Why banks should bolster risk management services
Transaction banks have more scope to offer direct risk management services to their corporate clients as the latter's concerns over fraud and cybercrime rise.
The Corporate Treasury Insights 2015 report, published by Boston Consulting Group and BNP Paribas, found that effectively managing risk was the top priority for corporate treasurers. Having a robust risk management offering was cited by 70% of respondents as a factor that would give a bank a competitive advantage over peers.
By comparison, in the Euromoney cash management survey 2015 just 15% of respondents stated that their cash-management provider also offers risk-management services.

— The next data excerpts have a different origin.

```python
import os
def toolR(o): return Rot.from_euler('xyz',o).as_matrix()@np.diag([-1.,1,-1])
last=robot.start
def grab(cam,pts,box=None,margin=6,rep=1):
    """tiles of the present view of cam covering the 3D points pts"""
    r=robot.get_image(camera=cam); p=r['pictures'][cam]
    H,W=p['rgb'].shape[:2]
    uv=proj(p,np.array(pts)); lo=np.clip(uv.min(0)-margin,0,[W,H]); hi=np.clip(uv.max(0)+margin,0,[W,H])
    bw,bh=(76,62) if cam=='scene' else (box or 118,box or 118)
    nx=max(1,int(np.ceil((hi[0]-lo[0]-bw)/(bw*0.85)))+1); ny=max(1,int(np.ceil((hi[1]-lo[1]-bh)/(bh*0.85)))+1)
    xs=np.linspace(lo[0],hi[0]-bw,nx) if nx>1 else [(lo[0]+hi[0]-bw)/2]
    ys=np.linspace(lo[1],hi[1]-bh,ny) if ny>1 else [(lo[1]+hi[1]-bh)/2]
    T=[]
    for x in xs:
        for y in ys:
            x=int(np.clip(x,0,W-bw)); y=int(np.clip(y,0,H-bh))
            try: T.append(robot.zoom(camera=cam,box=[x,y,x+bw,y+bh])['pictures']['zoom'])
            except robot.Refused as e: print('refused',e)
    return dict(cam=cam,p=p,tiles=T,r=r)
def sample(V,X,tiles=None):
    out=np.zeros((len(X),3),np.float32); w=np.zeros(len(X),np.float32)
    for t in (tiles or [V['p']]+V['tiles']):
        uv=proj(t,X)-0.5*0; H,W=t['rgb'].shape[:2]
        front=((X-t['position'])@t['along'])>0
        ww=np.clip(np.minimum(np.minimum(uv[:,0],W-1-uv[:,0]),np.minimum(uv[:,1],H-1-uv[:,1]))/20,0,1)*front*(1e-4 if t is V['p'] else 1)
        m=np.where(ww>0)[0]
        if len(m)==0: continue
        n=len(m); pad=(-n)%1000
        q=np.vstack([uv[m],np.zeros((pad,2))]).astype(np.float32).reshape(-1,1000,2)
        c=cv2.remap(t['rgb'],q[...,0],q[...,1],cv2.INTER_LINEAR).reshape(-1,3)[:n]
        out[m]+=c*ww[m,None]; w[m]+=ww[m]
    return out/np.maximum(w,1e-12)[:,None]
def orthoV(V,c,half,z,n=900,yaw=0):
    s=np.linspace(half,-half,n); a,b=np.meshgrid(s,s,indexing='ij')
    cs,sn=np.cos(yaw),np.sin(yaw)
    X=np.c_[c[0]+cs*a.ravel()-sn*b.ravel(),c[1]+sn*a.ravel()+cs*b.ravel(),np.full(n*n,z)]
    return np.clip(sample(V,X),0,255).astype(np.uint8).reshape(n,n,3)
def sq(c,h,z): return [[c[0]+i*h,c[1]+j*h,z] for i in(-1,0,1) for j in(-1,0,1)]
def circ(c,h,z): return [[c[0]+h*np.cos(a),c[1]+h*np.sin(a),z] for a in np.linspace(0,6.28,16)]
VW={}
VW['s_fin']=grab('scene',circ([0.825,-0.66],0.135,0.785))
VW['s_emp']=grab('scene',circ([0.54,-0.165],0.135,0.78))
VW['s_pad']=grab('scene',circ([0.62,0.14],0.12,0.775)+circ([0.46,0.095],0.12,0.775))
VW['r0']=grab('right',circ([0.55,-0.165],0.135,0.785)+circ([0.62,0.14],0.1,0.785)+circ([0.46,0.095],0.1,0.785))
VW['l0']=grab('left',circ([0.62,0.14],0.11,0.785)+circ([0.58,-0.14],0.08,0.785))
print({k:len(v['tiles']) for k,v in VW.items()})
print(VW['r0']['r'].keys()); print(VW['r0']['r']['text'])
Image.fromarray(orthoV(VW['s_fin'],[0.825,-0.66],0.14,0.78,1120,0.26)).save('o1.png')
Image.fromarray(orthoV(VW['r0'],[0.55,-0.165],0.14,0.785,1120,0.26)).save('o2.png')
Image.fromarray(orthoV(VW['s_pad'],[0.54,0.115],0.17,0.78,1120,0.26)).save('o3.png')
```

Given the demand from treasurers for more sophisticated products, it is perhaps surprising that transaction banks in the main either lack a distinct risk-management service for corporates, or seek to integrate this in their cash-management offering. Dub Newman, head of North America GTS, Bank of America Merrill Lynch, points out that risk-management services are inherent within a bank’s cash-management service, rather than offered as a separate product. Jacques Levet, head of transaction banking EMEA, BNP Paribas,argues that the value of those services is coming under greater scrutiny by corporates, who want to see what their bank is doing to assist them.
“When choosing a banking partner, and beyond the usual price, reliability and quality of service criteria, clients now look at bank’s ability to offer personalized advice and true added-value services, notably around risk management solutions,” says Levet.
Levet explains how he has seen a corporate come to the bank directly to ask for assistance: “While discussing fraud prevention techniques and measures with a particular client, and because he knows the great length we go to in order to protect their transactions within the bank, he asked us if we would be ready to actually audit his own systems to ensure they provided the same level of security.”
The corporates surveyed for the Corporate Treasury Insights 2015 report stated that their greatest concerns now over risk are firstly market and economic risks and secondly fraud and cybercrime. While the former may not be something that can be easily mitigated, the banks are in agreement that cyber risk is undoubtedly one of the most pressing.
Levet says: “When it comes to risk management, and next to the traditional market, economic and counterparty risks, corporate treasurers view cyber security as top priority going forward. Being experts in managing risks in general, banks are now more and more asked by their clients to develop a true commercial offer around risk management tools, something they feel is missing in the industry.”
Many treasurers now realise that managing risk on their own is a difficult task, and are willing to pay to enlist the help of the banks.
“Considering the real added-value potential of risk management tools, treasurers say they are happy to pay for and invest in such services,” says Levet.
Treasurers are taking differing approaches to working through the issues, often seeing it as a problem for other areas of the business to manage, especially if it involves technology.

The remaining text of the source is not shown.